Wirtschaftskalender: Gestern Fed, heute EZB

Zusammenfassung:

  • EZB-Treffen ist heute zwar das wichtigste, aber nicht das einzige Ereignis
  • Britische Einzelhandelsumsätze interessant für GBP-Händler
  • Schwedischer Inflationsbericht wichtig, da Riksbank an einer Zinserhöhung in diesem Jahres festhält

Die Federal Reserve hatte gestern bereits ihren wichtigen Termin, nun ist die EZB dran. Es wird erwartet, dass sie im letzten Quartal diesen Jahres ihr Anleihekaufprogramm beenden wird. Bevor wir jedoch zur EZB-Sitzung übergehen, werfen wir einen Blick auf zwei wichtige Berichte aus Großbritannien und Schweden.

9:30 Uhr | Schweden, Inflationsbericht (Mai): Die heutigen Inflationsdaten aus Schweden werden voraussichtlich über der jüngsten Riksbank-Prognose liegen und könnten somit die relativ begrenzten Erwartungen für eine Zinserhöhung in diesem Jahr fördern (die Zentralbank rechnet mit einer Veränderung im vierten Quartal). Wenn dem so ist, könnte der SEK Unterstützung angeboten werden und sich in einer Aufwertung gegenüber dem US-Dollar wiederspiegeln. Es wird erwartet, dass der Verbraucherpreisindex von 1,7% auf 1,9% im Jahresvergleich steigt und die CPIF (Wert, auf den Riksbank achtet) von 1,9% auf 2,1%.

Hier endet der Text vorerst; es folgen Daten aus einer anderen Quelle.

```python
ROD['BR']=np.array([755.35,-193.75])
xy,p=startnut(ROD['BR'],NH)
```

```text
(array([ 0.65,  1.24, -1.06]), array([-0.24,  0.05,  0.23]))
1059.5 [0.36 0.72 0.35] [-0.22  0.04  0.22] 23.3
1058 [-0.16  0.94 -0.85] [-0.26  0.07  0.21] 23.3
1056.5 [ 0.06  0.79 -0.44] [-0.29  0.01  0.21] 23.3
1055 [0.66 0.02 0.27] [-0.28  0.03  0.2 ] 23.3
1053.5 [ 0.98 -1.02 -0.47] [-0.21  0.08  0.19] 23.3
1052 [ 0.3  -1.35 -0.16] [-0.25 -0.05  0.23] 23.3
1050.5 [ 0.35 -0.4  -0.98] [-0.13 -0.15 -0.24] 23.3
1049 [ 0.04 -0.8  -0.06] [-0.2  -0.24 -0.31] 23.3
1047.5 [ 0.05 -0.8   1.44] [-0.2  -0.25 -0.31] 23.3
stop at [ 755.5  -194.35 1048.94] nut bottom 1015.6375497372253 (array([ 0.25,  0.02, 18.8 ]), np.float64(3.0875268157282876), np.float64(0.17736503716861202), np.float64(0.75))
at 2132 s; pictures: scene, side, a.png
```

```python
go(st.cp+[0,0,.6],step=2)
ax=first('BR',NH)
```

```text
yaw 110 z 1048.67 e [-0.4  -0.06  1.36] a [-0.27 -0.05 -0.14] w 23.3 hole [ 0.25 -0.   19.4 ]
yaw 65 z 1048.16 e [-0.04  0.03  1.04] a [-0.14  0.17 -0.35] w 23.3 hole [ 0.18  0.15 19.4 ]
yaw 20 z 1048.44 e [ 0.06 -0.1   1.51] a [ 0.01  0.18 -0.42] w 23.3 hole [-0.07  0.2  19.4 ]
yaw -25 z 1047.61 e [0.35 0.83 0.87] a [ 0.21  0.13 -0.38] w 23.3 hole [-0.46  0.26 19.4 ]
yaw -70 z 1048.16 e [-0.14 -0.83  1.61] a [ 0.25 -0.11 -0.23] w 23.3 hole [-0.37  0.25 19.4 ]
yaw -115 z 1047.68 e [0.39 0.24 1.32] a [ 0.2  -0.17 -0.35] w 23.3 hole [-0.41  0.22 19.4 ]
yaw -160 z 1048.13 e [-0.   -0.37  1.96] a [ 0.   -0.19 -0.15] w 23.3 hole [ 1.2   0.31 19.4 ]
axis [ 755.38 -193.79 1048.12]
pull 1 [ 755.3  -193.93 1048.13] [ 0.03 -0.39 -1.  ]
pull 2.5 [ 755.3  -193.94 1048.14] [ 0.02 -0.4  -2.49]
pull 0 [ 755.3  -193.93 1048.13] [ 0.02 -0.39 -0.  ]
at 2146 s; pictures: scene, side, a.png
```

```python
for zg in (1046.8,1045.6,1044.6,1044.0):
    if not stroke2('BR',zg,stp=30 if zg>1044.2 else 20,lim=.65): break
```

10:30 Uhr | Großbritannien, Einzelhandelsumsätze: Das Datenpaket, das wir diese Woche bisher aus Großbritannien erhalten haben, war recht gemischt. Allerdings gibt es mit dem Bericht zu den Einzelhandelsumsätze heute Morgen neue Einblicke. Wir halten an unserer Ansicht fest, dass die Stärke des US-Dollars zu Ende geht und die gestrige Fed-Sitzung hat diese Ansicht gerade erst bestätigt (trotz einer hawkischen Stellungnahme). Daher erwarten wir, dass sich jeder Nachteil für das GBP als vorübergehend erweisen könnte. Die Headline der Einzelhandelsumsätze sollten bei 0,5% im Monatsvergleich liegen, während die Kernrate einen Wert von 0,3% aufweisen sollte. Der Bericht ist für Mai.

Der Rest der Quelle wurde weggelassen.